AdaER: An Adaptive Experience Replay Approach for Continual Lifelong Learning
Xingyu Li, Bo Tang, Haifeng Li

TL;DR
AdaER is a novel adaptive experience replay method for continual lifelong learning that effectively mitigates catastrophic forgetting by selectively replaying conflicting memories and maximizing information entropy in memory buffers.
Contribution
The paper introduces AdaER, combining contextually-cued memory recall and entropy-balanced reservoir sampling to improve continual learning performance.
Findings
AdaER outperforms existing baselines in class-incremental learning tasks.
It effectively reduces catastrophic forgetting.

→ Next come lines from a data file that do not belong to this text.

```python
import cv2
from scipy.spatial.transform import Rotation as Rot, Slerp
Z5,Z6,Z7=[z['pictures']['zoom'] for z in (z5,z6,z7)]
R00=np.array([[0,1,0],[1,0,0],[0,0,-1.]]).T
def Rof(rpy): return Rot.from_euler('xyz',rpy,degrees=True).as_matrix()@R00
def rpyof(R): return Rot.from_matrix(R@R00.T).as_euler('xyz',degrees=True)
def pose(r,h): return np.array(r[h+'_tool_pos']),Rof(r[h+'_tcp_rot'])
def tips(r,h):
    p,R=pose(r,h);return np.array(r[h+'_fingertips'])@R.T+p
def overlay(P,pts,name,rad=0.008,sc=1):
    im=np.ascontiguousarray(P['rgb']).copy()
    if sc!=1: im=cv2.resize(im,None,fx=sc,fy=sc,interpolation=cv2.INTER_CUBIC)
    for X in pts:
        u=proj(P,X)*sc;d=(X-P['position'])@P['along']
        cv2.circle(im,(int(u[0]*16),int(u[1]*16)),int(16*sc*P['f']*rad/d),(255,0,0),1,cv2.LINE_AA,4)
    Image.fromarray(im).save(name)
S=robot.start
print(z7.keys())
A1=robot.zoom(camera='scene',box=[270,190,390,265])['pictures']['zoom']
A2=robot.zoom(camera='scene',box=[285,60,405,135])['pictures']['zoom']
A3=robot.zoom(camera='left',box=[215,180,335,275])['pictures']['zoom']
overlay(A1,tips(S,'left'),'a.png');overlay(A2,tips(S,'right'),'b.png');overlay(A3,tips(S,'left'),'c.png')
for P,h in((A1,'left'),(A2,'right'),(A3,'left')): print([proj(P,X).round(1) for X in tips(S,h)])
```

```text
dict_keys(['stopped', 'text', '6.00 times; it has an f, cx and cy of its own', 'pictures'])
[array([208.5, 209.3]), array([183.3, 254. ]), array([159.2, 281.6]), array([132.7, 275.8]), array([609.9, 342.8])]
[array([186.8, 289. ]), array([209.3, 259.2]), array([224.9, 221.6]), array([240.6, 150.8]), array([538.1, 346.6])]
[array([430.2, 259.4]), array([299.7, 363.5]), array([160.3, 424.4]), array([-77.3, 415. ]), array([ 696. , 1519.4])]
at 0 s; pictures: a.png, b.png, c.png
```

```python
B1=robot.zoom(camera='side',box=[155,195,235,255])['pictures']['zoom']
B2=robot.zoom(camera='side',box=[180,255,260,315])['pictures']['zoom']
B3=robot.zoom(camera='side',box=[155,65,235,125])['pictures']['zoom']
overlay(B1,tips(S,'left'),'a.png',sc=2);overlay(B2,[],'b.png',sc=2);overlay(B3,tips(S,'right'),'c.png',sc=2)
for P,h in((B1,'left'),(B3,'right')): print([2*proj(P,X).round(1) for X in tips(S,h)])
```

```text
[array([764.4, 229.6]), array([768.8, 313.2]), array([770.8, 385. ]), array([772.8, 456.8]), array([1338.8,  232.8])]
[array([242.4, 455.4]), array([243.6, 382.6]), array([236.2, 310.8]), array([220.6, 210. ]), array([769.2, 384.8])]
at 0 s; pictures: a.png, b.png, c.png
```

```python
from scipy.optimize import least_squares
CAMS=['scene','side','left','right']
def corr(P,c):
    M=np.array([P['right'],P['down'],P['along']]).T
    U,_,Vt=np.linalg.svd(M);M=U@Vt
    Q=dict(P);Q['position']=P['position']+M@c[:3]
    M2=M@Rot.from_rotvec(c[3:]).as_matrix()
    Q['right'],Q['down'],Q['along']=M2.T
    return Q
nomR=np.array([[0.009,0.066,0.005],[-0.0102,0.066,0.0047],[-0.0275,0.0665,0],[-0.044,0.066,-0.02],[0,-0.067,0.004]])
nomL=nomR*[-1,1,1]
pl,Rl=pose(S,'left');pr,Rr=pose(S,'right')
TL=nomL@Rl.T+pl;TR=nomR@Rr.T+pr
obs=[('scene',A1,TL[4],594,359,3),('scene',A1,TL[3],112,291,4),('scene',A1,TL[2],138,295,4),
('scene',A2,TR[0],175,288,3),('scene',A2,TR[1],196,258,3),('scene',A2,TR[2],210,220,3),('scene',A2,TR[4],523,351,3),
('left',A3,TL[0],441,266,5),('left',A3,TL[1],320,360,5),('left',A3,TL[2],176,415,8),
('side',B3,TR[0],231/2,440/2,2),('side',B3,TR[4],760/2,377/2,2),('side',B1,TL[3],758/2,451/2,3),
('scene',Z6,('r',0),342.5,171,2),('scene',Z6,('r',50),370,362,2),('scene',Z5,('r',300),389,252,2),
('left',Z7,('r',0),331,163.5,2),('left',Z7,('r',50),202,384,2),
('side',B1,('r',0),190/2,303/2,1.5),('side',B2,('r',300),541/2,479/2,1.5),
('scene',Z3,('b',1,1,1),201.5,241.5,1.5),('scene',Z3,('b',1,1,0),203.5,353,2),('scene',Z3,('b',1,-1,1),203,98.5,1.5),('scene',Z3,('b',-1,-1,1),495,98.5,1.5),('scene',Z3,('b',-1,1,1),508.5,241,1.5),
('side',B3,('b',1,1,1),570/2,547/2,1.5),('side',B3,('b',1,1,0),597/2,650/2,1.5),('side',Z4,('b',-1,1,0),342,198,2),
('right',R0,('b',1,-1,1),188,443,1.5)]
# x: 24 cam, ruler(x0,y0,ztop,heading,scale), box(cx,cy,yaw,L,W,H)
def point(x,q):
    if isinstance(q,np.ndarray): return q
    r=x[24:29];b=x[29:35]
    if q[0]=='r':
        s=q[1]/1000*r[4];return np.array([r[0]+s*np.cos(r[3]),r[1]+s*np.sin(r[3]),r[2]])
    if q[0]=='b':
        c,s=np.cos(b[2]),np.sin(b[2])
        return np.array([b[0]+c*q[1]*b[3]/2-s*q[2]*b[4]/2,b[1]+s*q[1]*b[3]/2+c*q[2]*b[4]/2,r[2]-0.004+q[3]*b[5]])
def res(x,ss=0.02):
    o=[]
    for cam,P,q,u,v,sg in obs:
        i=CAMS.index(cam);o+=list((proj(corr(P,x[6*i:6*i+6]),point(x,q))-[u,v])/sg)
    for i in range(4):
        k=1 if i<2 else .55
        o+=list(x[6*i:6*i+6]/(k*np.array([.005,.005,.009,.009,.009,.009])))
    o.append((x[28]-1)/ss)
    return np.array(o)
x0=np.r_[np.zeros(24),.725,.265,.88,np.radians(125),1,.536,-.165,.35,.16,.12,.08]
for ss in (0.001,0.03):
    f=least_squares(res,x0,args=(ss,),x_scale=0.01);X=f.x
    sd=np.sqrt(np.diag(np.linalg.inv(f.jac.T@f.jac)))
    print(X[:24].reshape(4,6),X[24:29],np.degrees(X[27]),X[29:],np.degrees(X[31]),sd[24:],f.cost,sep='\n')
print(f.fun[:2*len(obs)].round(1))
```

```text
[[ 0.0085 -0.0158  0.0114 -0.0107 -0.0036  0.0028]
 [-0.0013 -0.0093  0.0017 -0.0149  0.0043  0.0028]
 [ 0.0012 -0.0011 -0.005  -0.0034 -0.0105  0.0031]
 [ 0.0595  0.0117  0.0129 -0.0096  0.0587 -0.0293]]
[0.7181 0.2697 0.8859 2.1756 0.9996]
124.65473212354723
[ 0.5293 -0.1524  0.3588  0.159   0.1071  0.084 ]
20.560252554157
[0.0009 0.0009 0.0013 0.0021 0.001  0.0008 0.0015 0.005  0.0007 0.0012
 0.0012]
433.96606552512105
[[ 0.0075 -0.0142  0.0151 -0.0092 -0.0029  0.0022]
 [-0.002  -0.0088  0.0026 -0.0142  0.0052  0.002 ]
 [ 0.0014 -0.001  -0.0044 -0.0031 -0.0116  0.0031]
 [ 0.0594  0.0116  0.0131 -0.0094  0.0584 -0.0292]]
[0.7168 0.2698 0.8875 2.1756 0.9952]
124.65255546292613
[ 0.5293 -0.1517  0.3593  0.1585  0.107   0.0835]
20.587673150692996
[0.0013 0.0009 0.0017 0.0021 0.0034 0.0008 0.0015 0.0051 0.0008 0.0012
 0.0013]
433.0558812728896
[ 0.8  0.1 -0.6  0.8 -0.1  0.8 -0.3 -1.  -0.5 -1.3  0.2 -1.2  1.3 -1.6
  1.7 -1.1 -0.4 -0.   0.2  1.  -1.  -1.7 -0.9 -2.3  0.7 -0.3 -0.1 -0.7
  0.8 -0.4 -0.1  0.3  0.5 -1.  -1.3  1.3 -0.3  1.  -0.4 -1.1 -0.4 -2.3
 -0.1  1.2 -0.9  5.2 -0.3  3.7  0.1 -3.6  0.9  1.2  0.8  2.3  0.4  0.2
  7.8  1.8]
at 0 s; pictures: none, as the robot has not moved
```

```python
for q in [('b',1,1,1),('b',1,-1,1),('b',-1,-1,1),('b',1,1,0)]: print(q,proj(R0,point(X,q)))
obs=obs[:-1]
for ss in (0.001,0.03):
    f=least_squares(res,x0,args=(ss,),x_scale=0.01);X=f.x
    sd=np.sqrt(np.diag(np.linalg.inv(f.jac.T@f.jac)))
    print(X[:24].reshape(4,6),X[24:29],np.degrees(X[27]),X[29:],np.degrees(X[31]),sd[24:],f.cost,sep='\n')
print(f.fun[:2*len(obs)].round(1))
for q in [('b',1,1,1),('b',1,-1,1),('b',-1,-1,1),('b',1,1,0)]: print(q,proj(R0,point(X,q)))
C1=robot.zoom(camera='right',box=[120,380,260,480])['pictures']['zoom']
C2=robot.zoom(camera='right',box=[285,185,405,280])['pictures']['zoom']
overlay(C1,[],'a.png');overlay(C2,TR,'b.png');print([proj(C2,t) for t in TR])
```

Demonstrates superior retention of previous knowledge.
Abstract
Continual lifelong learning is an machine learning framework inspired by human learning, where learners are trained to continuously acquire new knowledge in a sequential manner. However, the non-stationary nature of streaming training data poses a significant challenge known as catastrophic forgetting, which refers to the rapid forgetting of previously learned knowledge when new tasks are introduced. While some approaches, such as experience replay (ER), have been proposed to mitigate this issue, their performance remains limited, particularly in the class-incremental scenario which is considered natural and highly challenging. In this paper, we present a novel algorithm, called adaptive-experience replay (AdaER), to address the challenge of continual lifelong learning. AdaER consists of two stages: memory replay and memory update. In the memory replay stage, AdaER introduces a…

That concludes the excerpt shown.